Feedback control of human metabolic work rate during robotics-assisted treadmill exercise

A novel approach is presented which suggests the use of human metabolic work rate to define and regulate exercise intensity during robotics-assisted treadmill training. The work describes the design and technical validation of the new method.A feedback structure is proposed which provides automatic regulation of metabolic work rate, in conjunction with an embedded feedback loop for volitional control of mechanical work rate. Human metabolic work rate was derived in real time from breath-by-breath measurements of oxygen uptake and carbon dioxide output.The results show that the feedback method provides close to nominal performance for square-wave and ramp reference tracking tasks and that good disturbance rejection properties are obtained. A collateral finding of this work is an estimate of 14.5% of the metabolic efficiency of robotics-assisted treadmill exercise.The use of feedback control of human metabolic work rate provides a direct measure of exercise intensity as perceived by the exercising human as it directly reflects the energy requirements of the working muscles. This complements previous approaches to guiding robotics-assisted treadmill training based on mechanical work rate, heart rate or oxygen uptake. The new approach based on metabolic work rate may have advantages in populations with compromised and widely varying exercise responses. This provides a new approach for driving and controlling active patient participation during robotics-assisted treadmill exercise.
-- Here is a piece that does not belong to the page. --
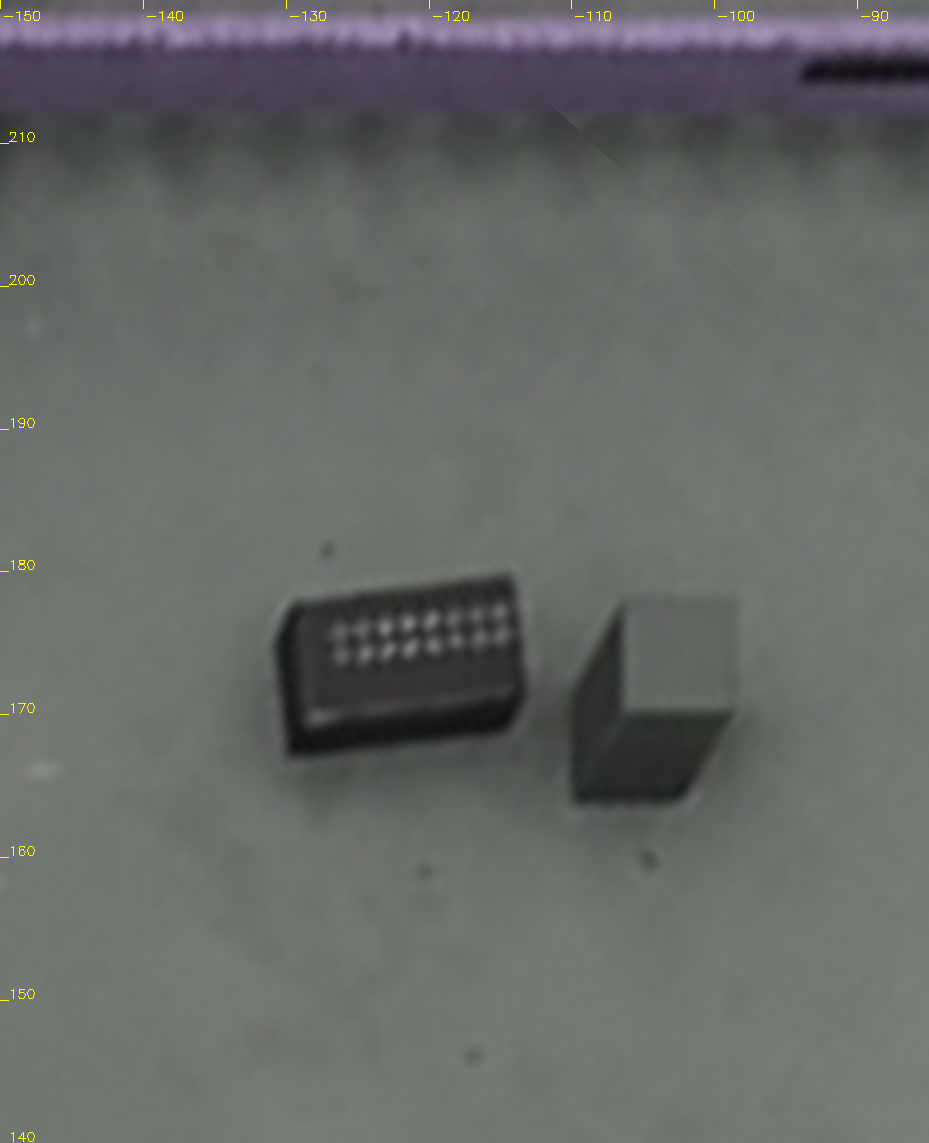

► A novel method for feedback control of human metabolic work rate during robotics-assisted treadmill exercise is presented. ► The approach is technically validated using experimental data. ► For the first time, an estimate of the metabolic efficiency of robotics-assisted treadmill exercise is obtained. ► We combine techniques from exercise physiology, feedback control systems, and rehabilitation engineering. ► There is high potential for clinical application for guiding active patient participation during this form of exercise.